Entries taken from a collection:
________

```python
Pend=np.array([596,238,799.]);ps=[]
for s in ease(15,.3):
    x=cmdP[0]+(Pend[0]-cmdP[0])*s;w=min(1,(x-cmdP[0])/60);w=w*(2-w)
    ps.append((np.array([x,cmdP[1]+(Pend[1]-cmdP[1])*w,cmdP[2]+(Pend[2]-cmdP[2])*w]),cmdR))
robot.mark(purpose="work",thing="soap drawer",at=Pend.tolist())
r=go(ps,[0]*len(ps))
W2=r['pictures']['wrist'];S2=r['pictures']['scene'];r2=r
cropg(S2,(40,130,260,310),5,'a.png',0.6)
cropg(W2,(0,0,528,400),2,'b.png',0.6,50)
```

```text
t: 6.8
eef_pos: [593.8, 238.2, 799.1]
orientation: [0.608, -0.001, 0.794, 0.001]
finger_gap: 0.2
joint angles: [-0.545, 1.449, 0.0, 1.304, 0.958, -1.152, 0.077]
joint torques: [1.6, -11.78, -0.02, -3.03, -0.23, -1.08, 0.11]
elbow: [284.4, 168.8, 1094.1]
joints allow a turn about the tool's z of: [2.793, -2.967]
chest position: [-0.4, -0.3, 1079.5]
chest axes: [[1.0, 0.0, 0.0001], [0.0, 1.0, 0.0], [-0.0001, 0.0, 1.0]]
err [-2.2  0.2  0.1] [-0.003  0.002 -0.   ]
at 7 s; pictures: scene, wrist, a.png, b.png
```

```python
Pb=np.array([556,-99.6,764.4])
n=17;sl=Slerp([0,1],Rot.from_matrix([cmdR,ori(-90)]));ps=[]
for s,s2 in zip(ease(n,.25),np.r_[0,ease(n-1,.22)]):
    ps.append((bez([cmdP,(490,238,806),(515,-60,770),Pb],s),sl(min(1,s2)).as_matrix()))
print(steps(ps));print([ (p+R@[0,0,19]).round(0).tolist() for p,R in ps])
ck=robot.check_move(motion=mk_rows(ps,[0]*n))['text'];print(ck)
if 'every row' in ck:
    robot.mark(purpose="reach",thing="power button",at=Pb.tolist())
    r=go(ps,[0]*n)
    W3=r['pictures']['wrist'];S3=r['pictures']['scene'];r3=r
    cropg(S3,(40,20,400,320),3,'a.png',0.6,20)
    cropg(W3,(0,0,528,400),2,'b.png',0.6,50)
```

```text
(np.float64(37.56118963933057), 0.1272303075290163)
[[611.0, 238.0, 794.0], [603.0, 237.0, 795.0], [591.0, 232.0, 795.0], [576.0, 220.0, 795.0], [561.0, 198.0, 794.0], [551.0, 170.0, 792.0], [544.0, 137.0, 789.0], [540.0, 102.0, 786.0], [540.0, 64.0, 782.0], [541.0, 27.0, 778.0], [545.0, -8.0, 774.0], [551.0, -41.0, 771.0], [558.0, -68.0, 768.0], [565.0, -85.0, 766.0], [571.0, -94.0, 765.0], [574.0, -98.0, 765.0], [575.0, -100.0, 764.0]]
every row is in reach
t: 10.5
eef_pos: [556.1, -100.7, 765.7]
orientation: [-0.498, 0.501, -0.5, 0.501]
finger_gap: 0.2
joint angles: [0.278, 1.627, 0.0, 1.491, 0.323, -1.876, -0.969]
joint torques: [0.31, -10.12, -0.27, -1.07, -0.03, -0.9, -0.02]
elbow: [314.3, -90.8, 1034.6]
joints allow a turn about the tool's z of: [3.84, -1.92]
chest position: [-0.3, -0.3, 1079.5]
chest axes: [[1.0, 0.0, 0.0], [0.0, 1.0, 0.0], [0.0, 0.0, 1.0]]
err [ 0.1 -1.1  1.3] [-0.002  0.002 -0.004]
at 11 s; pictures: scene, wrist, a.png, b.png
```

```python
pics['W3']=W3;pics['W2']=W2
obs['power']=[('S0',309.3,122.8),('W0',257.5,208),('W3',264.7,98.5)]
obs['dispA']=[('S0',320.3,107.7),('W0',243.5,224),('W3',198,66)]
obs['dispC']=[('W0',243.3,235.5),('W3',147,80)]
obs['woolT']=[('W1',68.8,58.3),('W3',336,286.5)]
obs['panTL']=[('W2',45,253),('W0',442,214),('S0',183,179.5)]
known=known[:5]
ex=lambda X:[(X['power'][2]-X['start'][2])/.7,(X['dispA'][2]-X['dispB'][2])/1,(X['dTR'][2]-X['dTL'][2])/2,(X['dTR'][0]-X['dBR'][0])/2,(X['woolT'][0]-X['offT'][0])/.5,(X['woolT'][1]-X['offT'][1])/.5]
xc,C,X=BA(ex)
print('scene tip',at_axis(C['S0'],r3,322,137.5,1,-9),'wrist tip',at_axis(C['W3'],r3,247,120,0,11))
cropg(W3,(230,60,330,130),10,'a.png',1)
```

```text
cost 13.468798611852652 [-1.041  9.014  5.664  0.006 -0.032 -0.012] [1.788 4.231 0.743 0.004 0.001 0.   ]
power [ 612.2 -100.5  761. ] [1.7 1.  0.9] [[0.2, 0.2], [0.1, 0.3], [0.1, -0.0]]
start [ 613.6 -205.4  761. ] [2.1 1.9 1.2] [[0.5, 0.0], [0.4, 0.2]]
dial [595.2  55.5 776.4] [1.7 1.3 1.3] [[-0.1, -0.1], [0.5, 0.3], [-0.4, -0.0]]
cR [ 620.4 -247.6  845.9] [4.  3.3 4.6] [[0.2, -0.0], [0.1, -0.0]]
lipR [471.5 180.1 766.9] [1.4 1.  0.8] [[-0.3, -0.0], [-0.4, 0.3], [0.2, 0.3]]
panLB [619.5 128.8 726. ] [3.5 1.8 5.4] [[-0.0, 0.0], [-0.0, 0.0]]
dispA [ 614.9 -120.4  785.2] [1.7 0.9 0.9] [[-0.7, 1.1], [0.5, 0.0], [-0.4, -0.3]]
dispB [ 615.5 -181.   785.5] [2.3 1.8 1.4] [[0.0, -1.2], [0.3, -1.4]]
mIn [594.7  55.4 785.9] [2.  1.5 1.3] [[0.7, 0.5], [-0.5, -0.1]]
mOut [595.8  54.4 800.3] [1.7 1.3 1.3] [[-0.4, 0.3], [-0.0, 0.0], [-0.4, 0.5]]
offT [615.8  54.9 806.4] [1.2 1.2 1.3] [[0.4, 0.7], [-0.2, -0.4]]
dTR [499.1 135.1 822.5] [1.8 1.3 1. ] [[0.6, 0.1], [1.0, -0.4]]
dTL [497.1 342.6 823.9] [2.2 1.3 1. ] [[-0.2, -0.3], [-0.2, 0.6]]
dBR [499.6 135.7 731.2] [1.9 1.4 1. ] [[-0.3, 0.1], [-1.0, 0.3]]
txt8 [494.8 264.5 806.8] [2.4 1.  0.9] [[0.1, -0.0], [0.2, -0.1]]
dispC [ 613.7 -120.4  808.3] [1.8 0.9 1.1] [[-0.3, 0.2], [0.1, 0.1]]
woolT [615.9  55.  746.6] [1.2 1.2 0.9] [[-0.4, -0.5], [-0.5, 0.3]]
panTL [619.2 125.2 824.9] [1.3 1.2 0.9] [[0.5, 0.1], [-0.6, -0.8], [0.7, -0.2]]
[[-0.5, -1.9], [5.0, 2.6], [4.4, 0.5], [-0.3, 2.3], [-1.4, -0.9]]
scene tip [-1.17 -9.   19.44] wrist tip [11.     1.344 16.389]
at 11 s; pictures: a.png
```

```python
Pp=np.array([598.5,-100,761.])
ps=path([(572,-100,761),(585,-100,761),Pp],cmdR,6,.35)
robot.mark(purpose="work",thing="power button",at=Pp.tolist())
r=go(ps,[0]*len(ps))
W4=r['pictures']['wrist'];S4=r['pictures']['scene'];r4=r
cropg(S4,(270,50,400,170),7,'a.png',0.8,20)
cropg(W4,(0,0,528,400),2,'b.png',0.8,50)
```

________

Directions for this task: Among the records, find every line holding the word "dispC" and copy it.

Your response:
obs['dispC']=[('W0',243.3,235.5),('W3',147,80)]
dispC [ 613.7 -120.4  808.3] [1.8 0.9 1.1] [[-0.3, 0.2], [0.1, 0.1]]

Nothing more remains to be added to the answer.